As preparation for review of ILO Recommendation 127 on the "Role of Cooperatives in the Economic and Social Development of Developing Countries", adopted in 1966, the ILO has prepared a report on the promotion of cooperatives. The report is part of the International Labour Conference documentation. The report is avialable in English, French and Spanish in both printed and electronic format (PDF).

In order to promote the dissemination of the ILO Report: Promotion of Cooperatives, COPAC has included an excerpt of the introduction of the report.

For more information, please contact the ILO Coop Branch.

EXCERPT

INTRODUCTION

Decision to revise the Cooperatives (Developing Countries) Recommendation, 1966 (No. 127)

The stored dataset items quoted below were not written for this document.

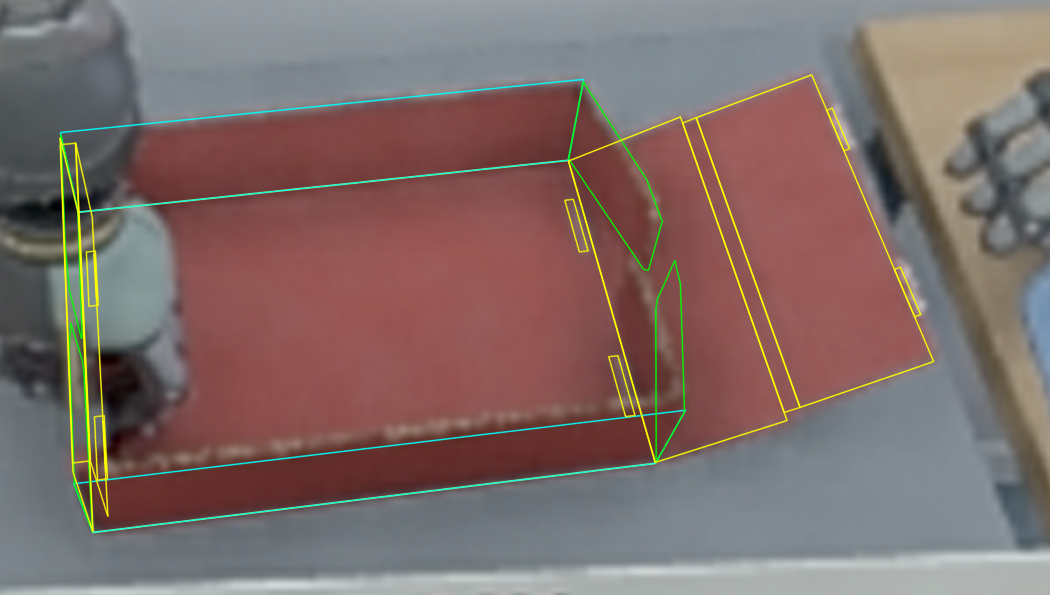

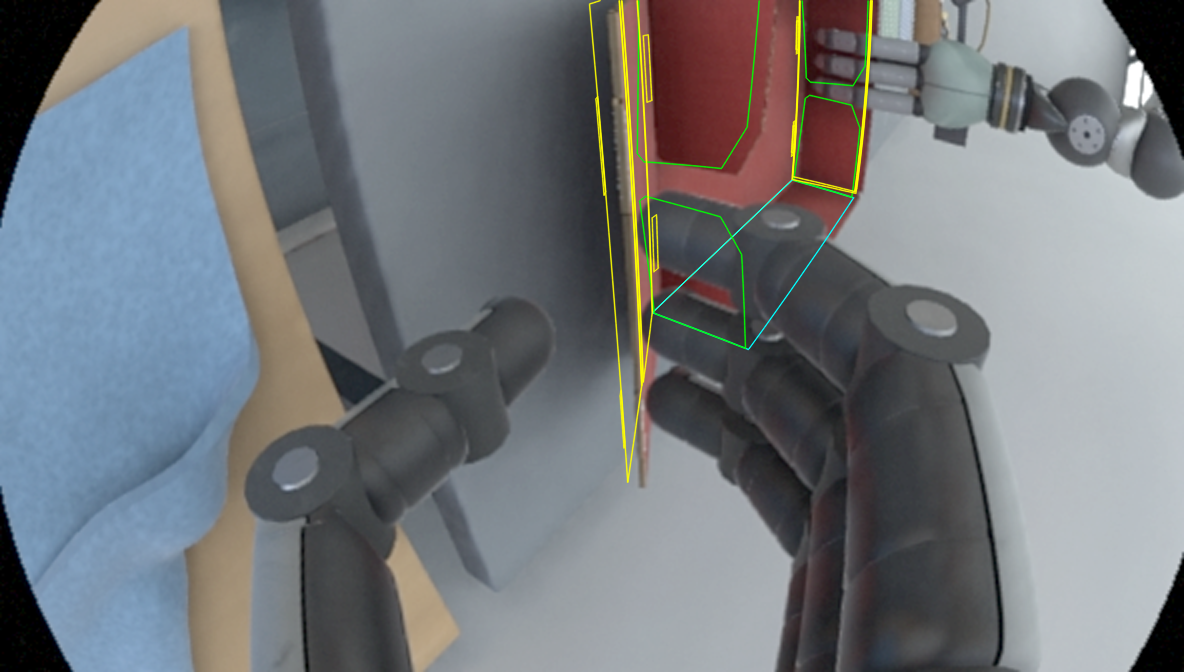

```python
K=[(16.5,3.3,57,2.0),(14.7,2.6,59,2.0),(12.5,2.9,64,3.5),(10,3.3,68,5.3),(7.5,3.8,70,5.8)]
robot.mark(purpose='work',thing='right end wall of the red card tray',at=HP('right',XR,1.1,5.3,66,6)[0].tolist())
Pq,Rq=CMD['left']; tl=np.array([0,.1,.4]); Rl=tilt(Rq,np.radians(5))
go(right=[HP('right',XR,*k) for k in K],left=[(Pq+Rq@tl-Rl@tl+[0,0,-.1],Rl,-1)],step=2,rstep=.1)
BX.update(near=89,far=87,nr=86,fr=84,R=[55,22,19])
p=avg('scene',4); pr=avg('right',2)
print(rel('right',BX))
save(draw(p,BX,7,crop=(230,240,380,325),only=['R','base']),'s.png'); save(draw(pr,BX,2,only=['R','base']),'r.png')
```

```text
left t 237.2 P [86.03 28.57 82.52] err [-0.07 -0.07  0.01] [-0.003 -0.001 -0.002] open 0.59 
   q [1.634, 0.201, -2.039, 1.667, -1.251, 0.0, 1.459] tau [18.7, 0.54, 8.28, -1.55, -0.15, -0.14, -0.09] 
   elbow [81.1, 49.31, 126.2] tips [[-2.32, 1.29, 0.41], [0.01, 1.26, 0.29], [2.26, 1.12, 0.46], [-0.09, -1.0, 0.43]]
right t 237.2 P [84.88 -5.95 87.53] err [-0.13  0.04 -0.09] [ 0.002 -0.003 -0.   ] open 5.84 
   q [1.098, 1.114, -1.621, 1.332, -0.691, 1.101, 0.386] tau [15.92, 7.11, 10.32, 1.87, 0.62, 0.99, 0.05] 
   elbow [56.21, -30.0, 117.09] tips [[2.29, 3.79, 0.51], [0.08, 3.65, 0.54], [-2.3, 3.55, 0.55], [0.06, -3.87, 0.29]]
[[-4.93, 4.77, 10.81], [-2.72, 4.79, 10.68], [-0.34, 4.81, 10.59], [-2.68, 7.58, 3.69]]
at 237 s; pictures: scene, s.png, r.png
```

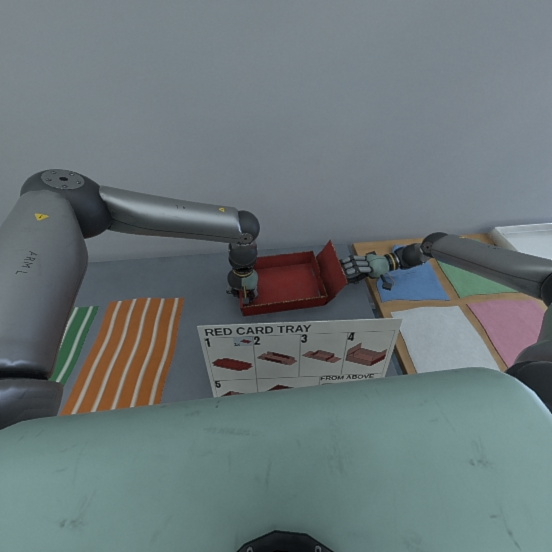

In March 1999, at is 274th Session, the ILO Governing Body decided to include in the agenda of the 89th Session (2001) of the International Labour Conference the question of the promotion of cooperatives, with a view to adopting a revised standard in the year 2002.

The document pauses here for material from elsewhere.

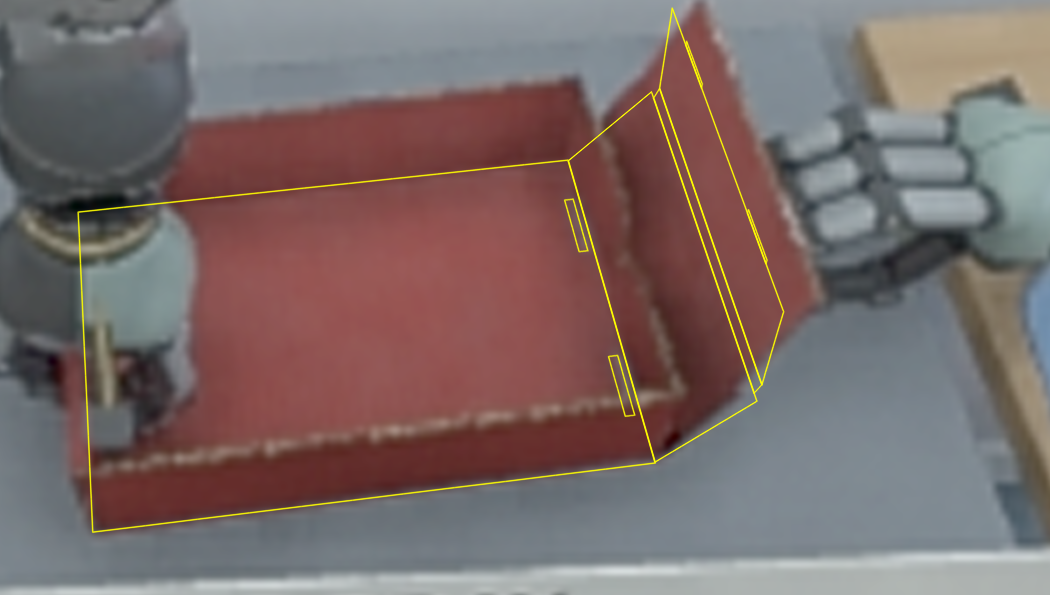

The last comprehensive discussion on cooperative in the ILO took place in 1966 at the 59th Session of the International Labour Conference, when it adopted the Cooperatives (Developing Countries) Recommendation, 1966 (No. 127). The ILO held a Meeting of Experts on Cooperatives in 1993 whose agenda included an item concerning an assessment of the impact of Recommendation No. 127. The meeting was followed by the Meeting of Experts on Cooperative Law in 1995, at which this was further discussed.

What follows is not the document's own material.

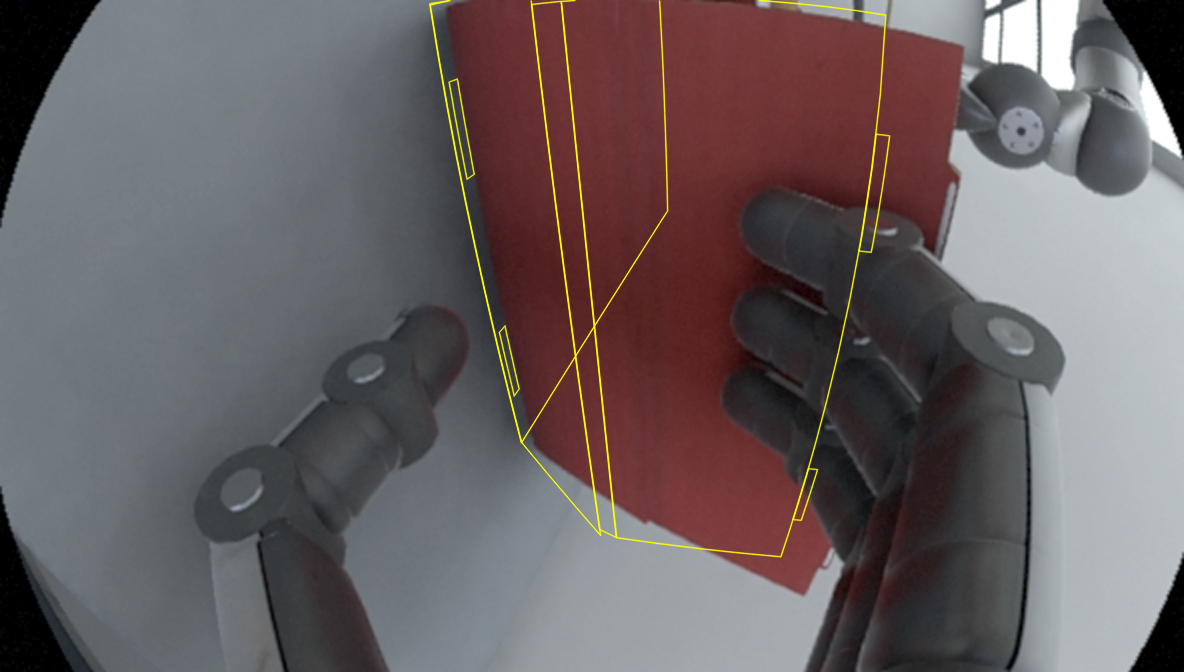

A number of international labour standards make direct or indirect reference to cooperative, but the only comprehensive international standard on cooperatives is Recommendation No. 127. Also of relevance are the Rural Workers´ Organisation Convention, 1975 (No. 141), and Recommendation (No. 149), the Employment Policy (Supplementary Provisions) Recommendation, 1984 (No. 169). These standards given examples of how specific groups may organize, including in the formal of a cooperative, and to what ends cooperative may be used by their members, or they emphasize that groups living according to cultural traits which are not the ones of the majority of society should be protected in their way of organizing self-help associations, including cooperatives.

Reasons for the Revision

Since the time of the adoption of Recommendation No. 127, political, economic and social changes have affected the situation of cooperatives throughout the world. While cooperatives have anew role to play both in industrialized countries and in the former communist countries, the focus of Recommendation No. 127 is limited to developing countries. The Governing Body felt that new universal standards in this area could help enable cooperative to develop more fully their self-help potential, placing them in a better position to meet a number of current socio-economic problems, such as unemployment an social exclusion.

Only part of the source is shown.